Anyone who saw the movie "Green Card" with Gerard Depardieu is familiar with the concept of marrying for citizenship. It is a long-standing tradition in many countries, that the spouse of a citizen is granted citizenship in their partner's country of origin. But what if the couple divorces and the naturalized citizen then marries a non-citizen? Does the new spouse receive citizenship? Recently, this issue arose for a couple in New York.

The question, albeit interesting, comes with a rather simple answer: Yes. However, like most answers concerning divorce legal issues, this one comes with some caveats. Citizenship is bestowed on a non-citizen that marries an American only if the marriage is bona fide. If the marriage was legitimate, and not simply a "green card" marriage, then the new spouse can receive the citizenship benefits.
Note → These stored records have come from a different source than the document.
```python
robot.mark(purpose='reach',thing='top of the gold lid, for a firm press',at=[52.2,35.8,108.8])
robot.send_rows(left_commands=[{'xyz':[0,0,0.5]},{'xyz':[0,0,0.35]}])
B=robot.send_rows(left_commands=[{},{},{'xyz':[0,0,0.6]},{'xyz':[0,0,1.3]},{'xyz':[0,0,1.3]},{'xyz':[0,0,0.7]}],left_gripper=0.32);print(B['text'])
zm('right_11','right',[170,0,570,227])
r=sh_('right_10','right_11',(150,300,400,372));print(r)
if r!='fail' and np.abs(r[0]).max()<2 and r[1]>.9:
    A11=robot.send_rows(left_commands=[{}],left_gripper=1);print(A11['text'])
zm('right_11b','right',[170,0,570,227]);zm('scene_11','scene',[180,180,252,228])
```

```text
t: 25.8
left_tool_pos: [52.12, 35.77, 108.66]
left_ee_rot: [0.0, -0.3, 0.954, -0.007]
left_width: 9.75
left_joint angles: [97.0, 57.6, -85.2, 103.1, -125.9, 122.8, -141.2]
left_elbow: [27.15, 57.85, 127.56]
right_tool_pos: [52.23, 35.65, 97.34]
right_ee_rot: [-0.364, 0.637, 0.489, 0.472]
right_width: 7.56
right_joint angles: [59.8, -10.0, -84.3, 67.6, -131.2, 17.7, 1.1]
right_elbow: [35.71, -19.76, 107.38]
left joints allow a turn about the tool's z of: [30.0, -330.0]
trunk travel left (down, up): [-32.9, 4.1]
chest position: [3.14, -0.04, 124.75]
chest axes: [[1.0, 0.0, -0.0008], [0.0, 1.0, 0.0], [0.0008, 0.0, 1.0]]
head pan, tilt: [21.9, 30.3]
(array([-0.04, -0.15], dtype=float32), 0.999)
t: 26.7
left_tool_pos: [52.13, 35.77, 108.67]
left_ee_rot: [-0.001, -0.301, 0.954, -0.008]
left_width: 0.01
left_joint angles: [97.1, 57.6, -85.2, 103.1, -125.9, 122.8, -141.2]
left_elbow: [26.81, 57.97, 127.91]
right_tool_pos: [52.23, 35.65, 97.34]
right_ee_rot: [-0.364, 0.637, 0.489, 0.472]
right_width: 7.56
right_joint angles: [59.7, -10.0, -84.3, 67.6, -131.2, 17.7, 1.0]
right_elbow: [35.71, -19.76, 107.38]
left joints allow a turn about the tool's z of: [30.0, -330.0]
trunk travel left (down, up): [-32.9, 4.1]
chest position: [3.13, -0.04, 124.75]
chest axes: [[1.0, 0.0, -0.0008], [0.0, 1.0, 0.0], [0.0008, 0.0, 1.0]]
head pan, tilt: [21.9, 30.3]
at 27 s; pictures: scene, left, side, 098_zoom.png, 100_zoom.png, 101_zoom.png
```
Typically, if a person has evidence that the prior marriage was genuine, then they do not have to wait to petition for their new spouse. If this is not the case, then they must wait until they have been a permanent resident for five years before petitioning. The rules concerning this process are detailed in the Marriage Fraud Act of 1986, as amended by the Immigration Act of 1990.

Questions about citizenship through marriage and the end of marriage are complicated, but there are attorneys who specialize in these issues. While some may specialize specifically in immigration law, family attorneys are also an ideal source for legal advice. Unlike some lawyers, family law attorneys must have expertise in multiple areas of law that affect family law. From real estate and tax to criminal law associated with abuse, and immigration law associated with marriage, family law attorneys have a wide range of legal knowledge.